Por último, las demandas de superación personal, promovida por la industria millonaria de los libros, las películas y las conferencias, gritan: "Mi fuerza es mayor que cualquier obstáculo", "la vida es un 10 % de lo que experimentás y un 90 % como respondés a ello", "la curación viene de tomar responsabilidad, de darse cuenta de que eres vos quien crea tus pensamientos, sentimientos y acciones". Por supuesto, la música, cuyas frecuencias prometen, causan regeneración celular.

Pero incluyo aquí los eufemismos para nombrar las marcas del cuerpo que pueden significar un tumor, un brazo menos, y evitan atender el asunto por el fondo: "Guerrero contra el cáncer", "persona con diversidad funcional", "ciudadano de oro".

El filósofo francés Maurice Merleau-Ponty propone que en el cuerpo se establecen formas de relacionarse con el mundo, no como un objeto, sino como su punto de partida.
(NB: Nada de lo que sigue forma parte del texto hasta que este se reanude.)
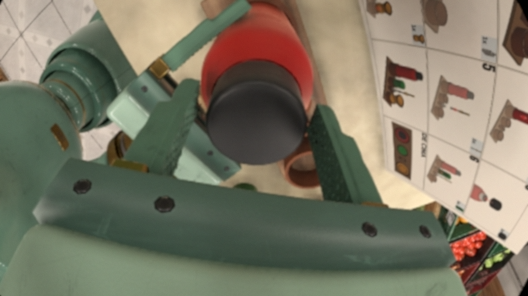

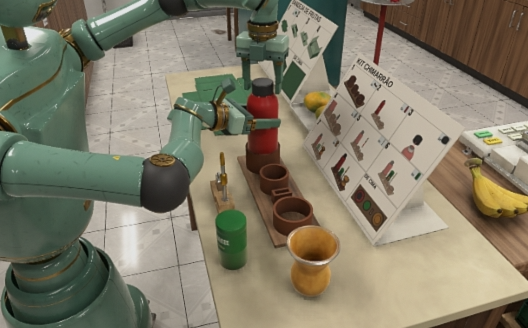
Para él, el cuerpo propio es la base de todo sentido; el cuerpo y el mundo son uno solo.

Un ejemplo del papel del cuerpo en la vida es el llamado miembro fantasma, experimentado por entre el 50 % y el 80 % de las personas amputadas, según investigaciones de Richard Sherman, entre otras.

Acuñado por el médico estadounidense Silas Weir Mitchell, en el año 1871, la expresión "dolor de miembro fantasma" denomina la sensación de permanencia —mediante el dolor, calor, frío, movimiento— de un miembro que fue amputado.
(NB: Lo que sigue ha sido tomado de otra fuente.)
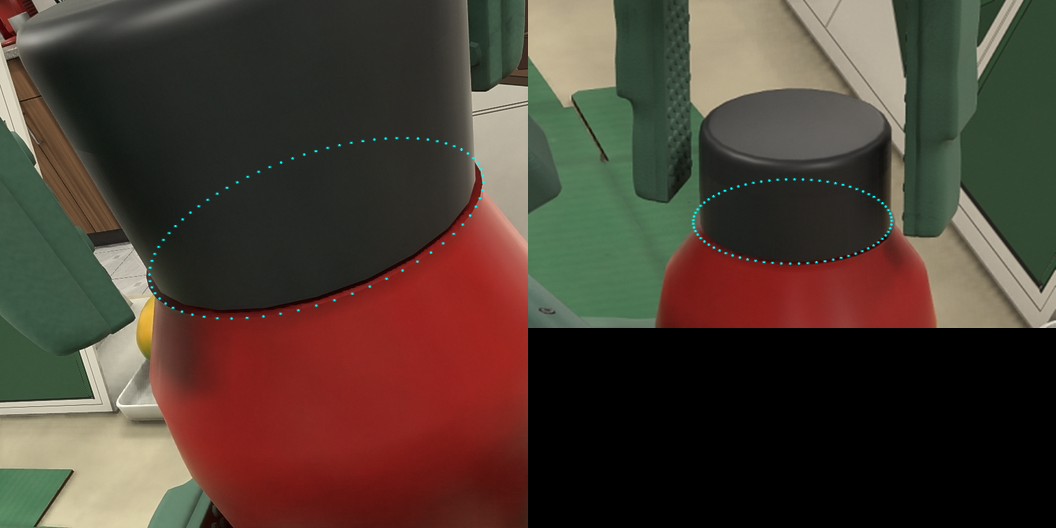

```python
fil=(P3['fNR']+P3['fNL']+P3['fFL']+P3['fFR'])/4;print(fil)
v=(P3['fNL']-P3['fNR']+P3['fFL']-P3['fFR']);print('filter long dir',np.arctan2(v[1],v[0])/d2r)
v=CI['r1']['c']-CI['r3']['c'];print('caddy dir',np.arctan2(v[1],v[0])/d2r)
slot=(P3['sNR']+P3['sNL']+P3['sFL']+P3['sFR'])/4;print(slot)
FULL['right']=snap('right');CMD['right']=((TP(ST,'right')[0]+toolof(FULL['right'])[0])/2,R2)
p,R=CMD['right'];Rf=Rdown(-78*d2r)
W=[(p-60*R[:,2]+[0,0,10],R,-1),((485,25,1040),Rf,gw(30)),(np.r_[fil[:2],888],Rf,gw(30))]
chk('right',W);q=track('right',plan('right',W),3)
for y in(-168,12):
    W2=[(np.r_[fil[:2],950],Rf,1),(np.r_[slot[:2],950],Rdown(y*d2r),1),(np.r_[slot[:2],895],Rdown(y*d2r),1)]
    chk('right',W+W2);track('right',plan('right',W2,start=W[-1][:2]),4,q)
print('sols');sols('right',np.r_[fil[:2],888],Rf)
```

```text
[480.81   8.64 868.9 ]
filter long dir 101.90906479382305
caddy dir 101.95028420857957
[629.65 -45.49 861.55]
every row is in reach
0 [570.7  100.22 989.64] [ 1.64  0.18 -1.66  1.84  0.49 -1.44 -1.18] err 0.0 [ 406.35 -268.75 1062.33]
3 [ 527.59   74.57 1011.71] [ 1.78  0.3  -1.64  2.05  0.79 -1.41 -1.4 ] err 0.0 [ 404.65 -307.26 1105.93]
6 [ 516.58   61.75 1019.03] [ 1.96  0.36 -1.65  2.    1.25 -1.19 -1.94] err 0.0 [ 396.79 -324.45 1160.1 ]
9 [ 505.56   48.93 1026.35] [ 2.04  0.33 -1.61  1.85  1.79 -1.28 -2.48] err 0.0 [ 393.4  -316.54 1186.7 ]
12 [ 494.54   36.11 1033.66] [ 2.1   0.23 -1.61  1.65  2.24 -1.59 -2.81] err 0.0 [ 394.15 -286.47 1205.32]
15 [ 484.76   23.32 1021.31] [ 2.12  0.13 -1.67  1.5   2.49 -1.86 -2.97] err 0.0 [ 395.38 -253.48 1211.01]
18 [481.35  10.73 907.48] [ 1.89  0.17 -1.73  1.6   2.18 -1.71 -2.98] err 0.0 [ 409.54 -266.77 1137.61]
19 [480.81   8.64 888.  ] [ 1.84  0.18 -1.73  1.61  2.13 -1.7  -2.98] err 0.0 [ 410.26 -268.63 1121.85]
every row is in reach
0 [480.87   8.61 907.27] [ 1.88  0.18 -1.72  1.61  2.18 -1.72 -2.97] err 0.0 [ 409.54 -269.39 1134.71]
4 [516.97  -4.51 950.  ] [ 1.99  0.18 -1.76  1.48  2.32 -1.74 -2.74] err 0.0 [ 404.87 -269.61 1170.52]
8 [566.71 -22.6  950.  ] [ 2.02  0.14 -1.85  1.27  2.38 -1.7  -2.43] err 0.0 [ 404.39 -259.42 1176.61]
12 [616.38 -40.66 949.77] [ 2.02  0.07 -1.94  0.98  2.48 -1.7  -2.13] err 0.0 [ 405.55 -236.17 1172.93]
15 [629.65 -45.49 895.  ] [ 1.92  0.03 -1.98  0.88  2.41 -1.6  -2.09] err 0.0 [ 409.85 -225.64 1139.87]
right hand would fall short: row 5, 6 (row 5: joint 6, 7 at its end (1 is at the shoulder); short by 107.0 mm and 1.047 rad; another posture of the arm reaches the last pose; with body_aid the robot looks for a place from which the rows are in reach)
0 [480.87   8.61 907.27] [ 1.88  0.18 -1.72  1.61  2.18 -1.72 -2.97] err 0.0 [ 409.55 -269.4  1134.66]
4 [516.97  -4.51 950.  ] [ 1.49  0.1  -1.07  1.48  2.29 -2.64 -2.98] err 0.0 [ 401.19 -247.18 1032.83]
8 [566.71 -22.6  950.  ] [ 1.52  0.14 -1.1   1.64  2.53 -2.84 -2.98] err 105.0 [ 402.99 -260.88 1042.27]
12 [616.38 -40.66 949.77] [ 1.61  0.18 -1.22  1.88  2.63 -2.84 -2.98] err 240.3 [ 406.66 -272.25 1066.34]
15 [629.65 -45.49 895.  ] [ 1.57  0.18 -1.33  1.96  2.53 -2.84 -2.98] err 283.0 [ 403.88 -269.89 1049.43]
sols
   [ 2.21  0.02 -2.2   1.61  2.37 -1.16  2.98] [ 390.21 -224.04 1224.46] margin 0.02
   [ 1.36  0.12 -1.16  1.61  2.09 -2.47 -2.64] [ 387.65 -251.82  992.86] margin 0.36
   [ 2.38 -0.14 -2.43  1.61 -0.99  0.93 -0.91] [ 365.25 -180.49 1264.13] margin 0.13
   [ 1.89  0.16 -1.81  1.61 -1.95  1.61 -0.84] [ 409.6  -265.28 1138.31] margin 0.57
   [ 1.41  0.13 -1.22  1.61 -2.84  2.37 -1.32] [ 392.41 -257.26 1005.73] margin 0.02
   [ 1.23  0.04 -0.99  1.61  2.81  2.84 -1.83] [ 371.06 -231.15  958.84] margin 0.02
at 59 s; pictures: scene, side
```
Las mujeres somos el ejemplo más claro de la estrecha relación entre el cuerpo y la vida que se tenga. Nuestra subjetividad, deseos, miedos y determinación se forman en el cuerpo, sostiene la psicoanalista argentina Silvia Bleichmar. Moldeado por las experiencias tempranas y la cultura, aprendemos rápidamente cuál es nuestro lugar en la familia y la sociedad.

Los llamados a cerrar las piernas, reírse menos, hablar menos y más bajo, pero también para usar nuestro cuerpo en la atención de infinidad de detalles domésticos, son aleccionadores.

Como lo son los peligros reales de ser violadas, que nos obligan a quitar el cuerpo de calles solitarias, a negarnos una caminata en soledad por la montaña.

Están, asimismo, los de las mujeres tapadas de pies a cabeza en los países islámicos, incluso las que hoy celebran en Siria y probablemente reciban pronto un golpe a su integridad física.

La idea del filósofo francés René Descartes sobre una ruptura entre mente y cuerpo la cuestionamos con nuestra propia existencia, que grita por humanizar las cosas vividas, por mantener a toda costa la dignidad, sobre todo la de quienes más vulnerabilidad rehúyen.

Los pasillos de los hospitales públicos son un lugar donde bien se siente la importancia de la carne. La última vez que estuve ahí lo hice en compañía de gente apretada en una camilla, puesta en un rincón sobre una silla de ruedas, deambulando por los minúsculos espacios libres, gritando, tosiendo, vomitando donde tocaba; pero también de personal sanitario apresurado, atendiendo a decenas a la vez, tragándose la comida, amenazando o cuidando.

Somos cuerpos amados, cuidados o, como le toca a tanta gente, huérfanos, incluso en el momento de la muerte, cuando, ahora sí y para siempre, ese rodar de brazos, hígado y torso ha terminado.